GULFPORT — The federal government is now demanding that Gulfport state port officials start to track the number and type of jobs a $621 million port expansion will create.
The port is expected to receive a total of $621 million in Community Development Block Grant funds for an 84-acre restoration and elevation of the West Pier that will more than quadruple container capacity by 2017.
The port secured the money with the promise that 51 percent of jobs created by the project would be offered to low and moderate-income residents.
The Sun Herald reports the U.S. Department of Housing and Urban Development wants a tracking system in place to track jobs already provided by current tenants, or jobs the expansion will create.
HUD administers CDBG funds. A new HUD report notes the state had spent $43 million in CDBG funds on the expansion by mid-August.
“The benefit of tracking the jobs from the time CDBG dollars are first expended is to ensure that the state is building an ongoing record of job creation and retention as it occurs. It is incumbent upon the state to adequately document all of the benefit created in regard to the low- and moderate-income jobs,” the report said.
The Mississippi Development Authority, which oversees the port and CDBG funds, had promised in 2007 to sign agreements with four current tenants that would track job retention and creation.
Daron Wilson, who heads disaster recovery at MDA, said yesterday the tenant agreements to track jobs will be in place by year’s end.
He said the port also by the end of December will finish a survey of trucking companies that will report transportation jobs the port generates.
The port will use computer software to continue tracking those transportation jobs once the initial survey is completed.

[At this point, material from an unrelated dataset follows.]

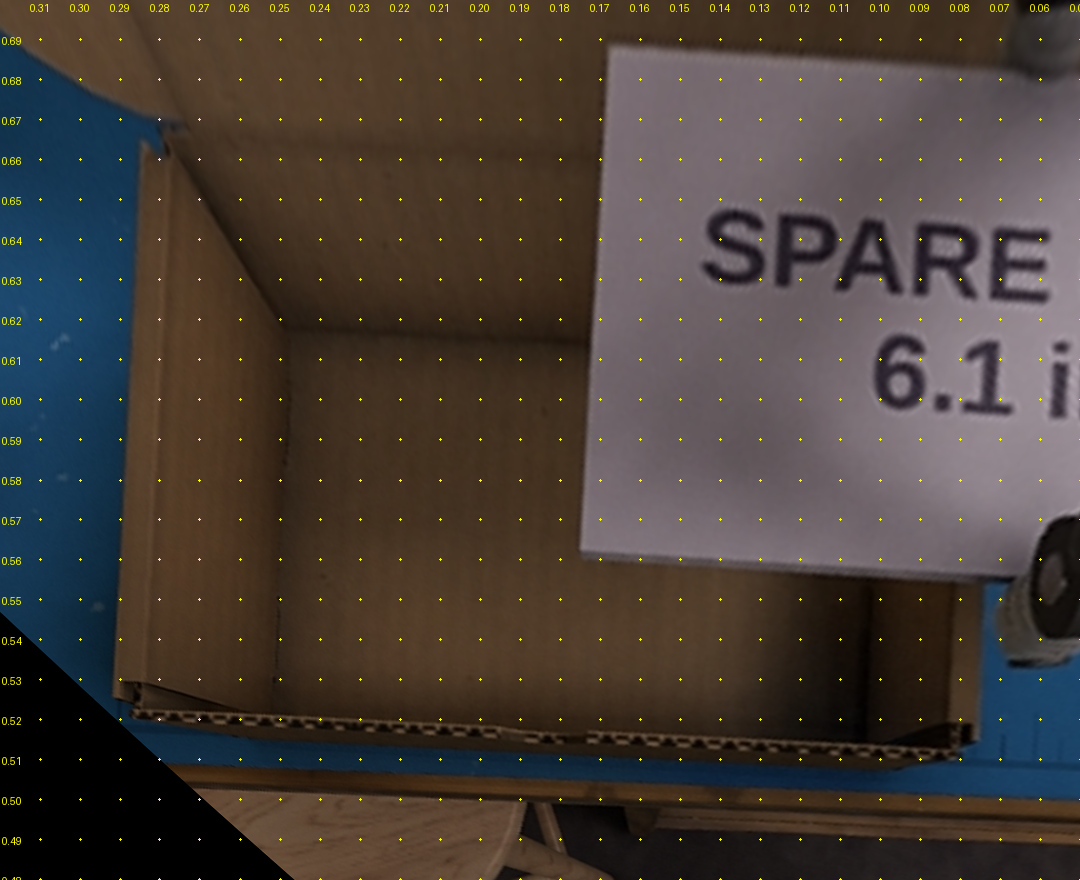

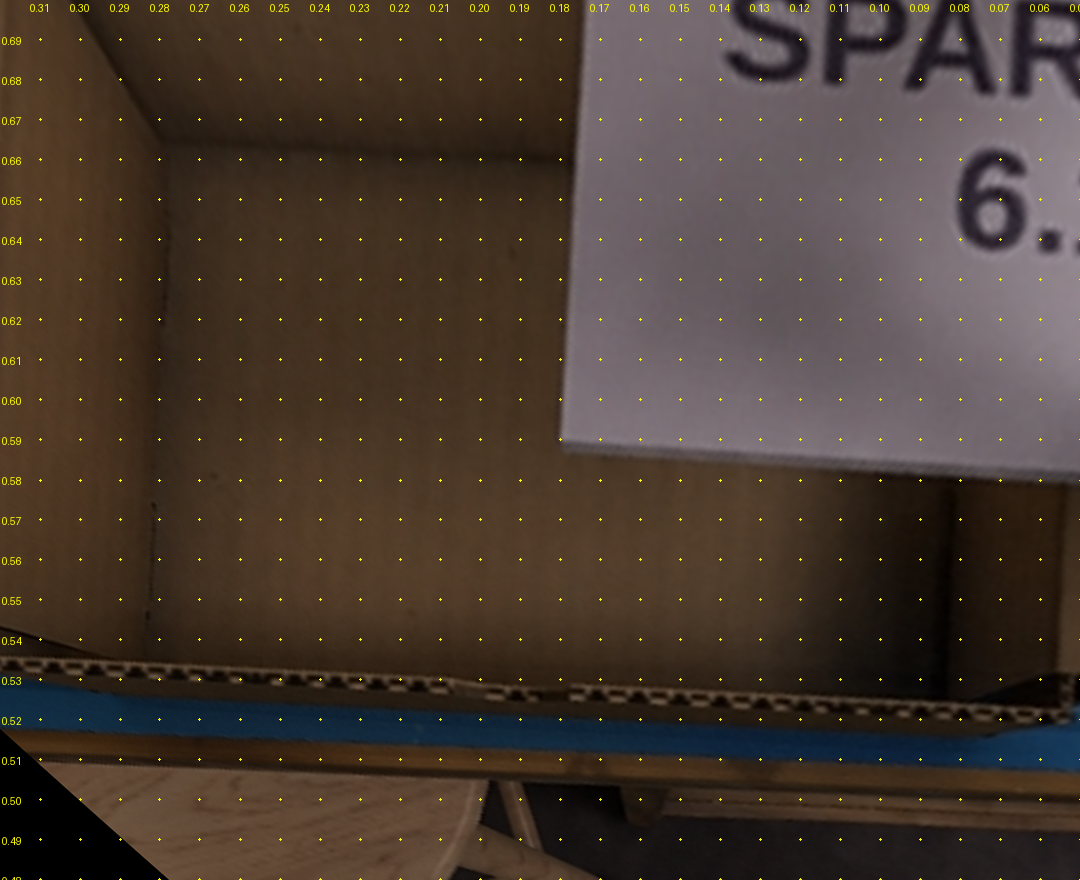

MDA has shared its plans with HUD in a written response to the federal review.
“The reality is that this is a long-term construction project,” Wilson said. “At the end of the day, the majority of the job creation is going to happen when the port is complete. And that’s five or six years down the road.
“The port really is not going to see any jobs created until the port’s completed. I think everybody is understanding of that point. We’ve certainly made that known in all of the community meetings that we’ve had,” he said.
Wilson said MDA anticipates the port expansion will create 1,300 new jobs. He said the port also must retain the 1,286 jobs it had in 2007, the most recent number he could provide.
Those include jobs on port property and others involved with transporting goods to and from the port. In fact, he said, the majority of port jobs are in transportation.
The expanded port will allow a new tenant to stack cargo with cranes while current operations involve wheeled cargo. Also, goods can be shipped further and faster on an upgraded rail line and a new highway from the beach to U.S. Highway 90 will enhance truck travel.
HUD spokesman Brian Sullivan in Washington said: “It’s not enough to say there’s going to be a low- to moderate-income benefit to residents. You’ve got to be able to prove it. Now, they’ve got to put the mechanism in place midstream. If they put it in place and it satisfies our finding, then we’ll withdraw our finding.”